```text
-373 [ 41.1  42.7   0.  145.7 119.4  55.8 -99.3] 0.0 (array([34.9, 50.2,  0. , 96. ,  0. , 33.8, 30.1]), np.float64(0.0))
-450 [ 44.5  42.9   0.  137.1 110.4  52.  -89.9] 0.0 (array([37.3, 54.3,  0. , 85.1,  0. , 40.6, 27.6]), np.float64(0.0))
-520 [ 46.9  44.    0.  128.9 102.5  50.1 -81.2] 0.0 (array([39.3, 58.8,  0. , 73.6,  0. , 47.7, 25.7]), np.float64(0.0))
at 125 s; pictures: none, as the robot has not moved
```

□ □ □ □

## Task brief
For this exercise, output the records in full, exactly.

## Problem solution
```text
-373 [ 41.1  42.7   0.  145.7 119.4  55.8 -99.3] 0.0 (array([34.9, 50.2,  0. , 96. ,  0. , 33.8, 30.1]), np.float64(0.0))
-450 [ 44.5  42.9   0.  137.1 110.4  52.  -89.9] 0.0 (array([37.3, 54.3,  0. , 85.1,  0. , 40.6, 27.6]), np.float64(0.0))
-520 [ 46.9  44.    0.  128.9 102.5  50.1 -81.2] 0.0 (array([39.3, 58.8,  0. , 73.6,  0. , 47.7, 25.7]), np.float64(0.0))
at 125 s; pictures: none, as the robot has not moved
```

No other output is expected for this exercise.